Le chercheur anglais Andrew Wakefield, le premier scientifique à avoir évoqué, en 1998, la possibilité d’un lien entre le vaccin RRO et l’autisme, a fait part, quant à lui, de ses nouvelles découvertes qui pourraient rattacher l’autisme à certains symptômes inflammatoires de l’intestin pouvant découler de cette même vaccination. Participant en septembre 2000 à une conférence publique internationale sur la vaccination, le Dr Singh a explicité les résultats d’une étude se basée sur des tests sanguins effectués sur 140 enfants (80 autistes et 60 autres constituant le groupe témoin ). Il a démontré que les enfants autistes présentaient des auto-anticorps à la protéine de base de la myéline* et que, chez 70% des enfants autistes, cette concentration côtoyait une augmentation marquée de l’anticorps au virus de la rougeole. Ce même phénomène n’a pas été observé dans le groupe témoin. D’après le Dr Singh, ces auto-anticorps peuvent attaquer le cerveau et altérer l’enveloppe de myéline qui entoure les nerfs. Selon lui, « des preuves s’accumulent rapidement et mettent fortement en cause le processus d’auto-immunité dans l’autisme qui, dans plusieurs cas, pourrait résulter d’une forme de blessures occasionnées par le vaccin ».
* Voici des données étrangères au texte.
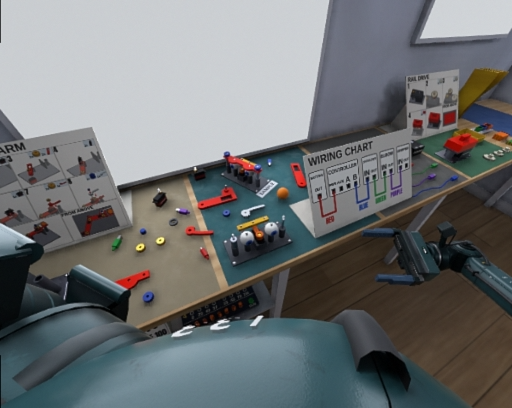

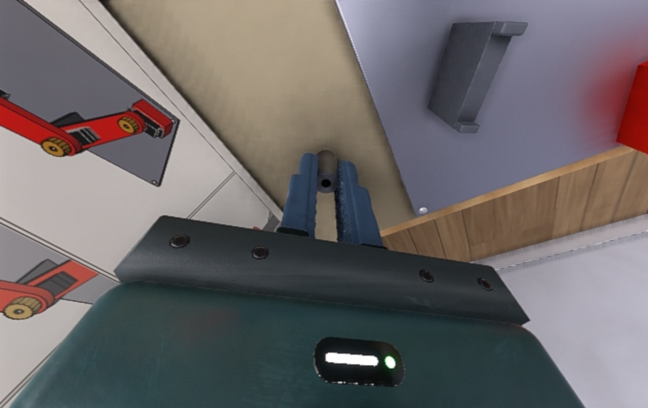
Dans une autre étude, le Dr Wakefield et ses collègues rapportent qu’on a trouvé une nouvelle variante d’une maladie inflammatoire intestinale chez un sous-groupe d’enfants présentant des troubles de développement.

Le Dr Wakefield et ses collègues ont procédé à des iléoncolonoscopies et à des biopsies sur 55 enfants autistes et sur 5 enfants ayant d’autres troubles de développement. Dans la presque totalité des cas, le dossier médical montrait clairement qu’ils avaient subi une régression comportementale marquée et qu’ils avaient tous, sauf un, souffert de problèmes intestinaux. L’échantillon choisi a été comparé à un groupe témoin en bonne santé et à un autre formé par des enfants souffrant de colites ulcéreuses.

Les chercheurs ont constaté qu’une anomalie appelée hyperplasie** nodulaire lymphoïde de l’iléoncolon (LNH = lymphoid nodular hyperplasia) était présente chez 54 des enfants autistes ou assimilés mais qu’elle existait chez seulement deux personnes du groupe témoin. Les biopsies effectuées au niveau de l’iléon ont démontré la présence d’une autre anomalie, l’hyperplasie folliculaire réactive, chez 46 des sujets du groupe autiste et chez 4 des 14 enfants souffrant de colites*** ulcéreuses, mais qu’elle était absente chez les enfants du groupe témoin. De plus, parmi les enfants victimes de troubles de développement, 53 étaient aux prises avec des colites chroniques contre un seul dans le groupe témoin. On retrouvait également 4 cas d’inflammation de l’iléon dans le groupe autiste mais aucun dans le groupe témoin.

Les chercheurs arrivent à la conclusion qu’« une pathologie spécifique de l’iléoncolon avec particularités endoscopiques et histologiques a pu être identifiée chez un échantillon d’enfants affectés par des troubles de développement ».

Avant ces dernières publications, une étude du Dr Wakefield publiée dans le Lancet en 1998 avait constitué la première tentative de lier l’autisme à la vaccination RRO. Dans cette recherche, le Dr Wakefield avait mis en évidence le fait que, sur un échantillon de 12 enfants chez qui on avait noté des anomalies ou des problèmes intestinaux et qui avaient subi une régression comportementale autistique, les symptômes autistiques étaient apparus, chez 8 d’entre eux, dans les semaines suivant la vaccination RRO. Plus tard, il avait rapporté des faits similaires chez 48 autres enfants. Ses recherches de 1998 l’avaient amené à la conclusion que, en raison de particularités génétiques qui affectent leur système immunitaire, certains enfants autistes «ne peuvent supporter impunément la présence de certains virus, probablement même si ceux-ci viennent de souches virales atténuées».

 

 



   * myéline : protéine qui entoure les fibres nerveuses
 ** hyperplasie : formation aux dépens d’un tissu sain d’un tissu pathologique semblable.
*** colite : inflammation du colon

* Singh, Vijenda, presentation to the International Public Conference on Vaccination, September 2000.

"Enterocolitis in children with developmental disorders", A. J. Wakefield, A. Anthony, S. H. Murch, M. Thompson, S. M. Montgomery, S. Davies, J. J. O’Leary, M. Berelowitz and J. A. Walker-Smith, American Journal of Gastroenterology, Vol. 95, No. 9, September 2000, pp. 2285-2295.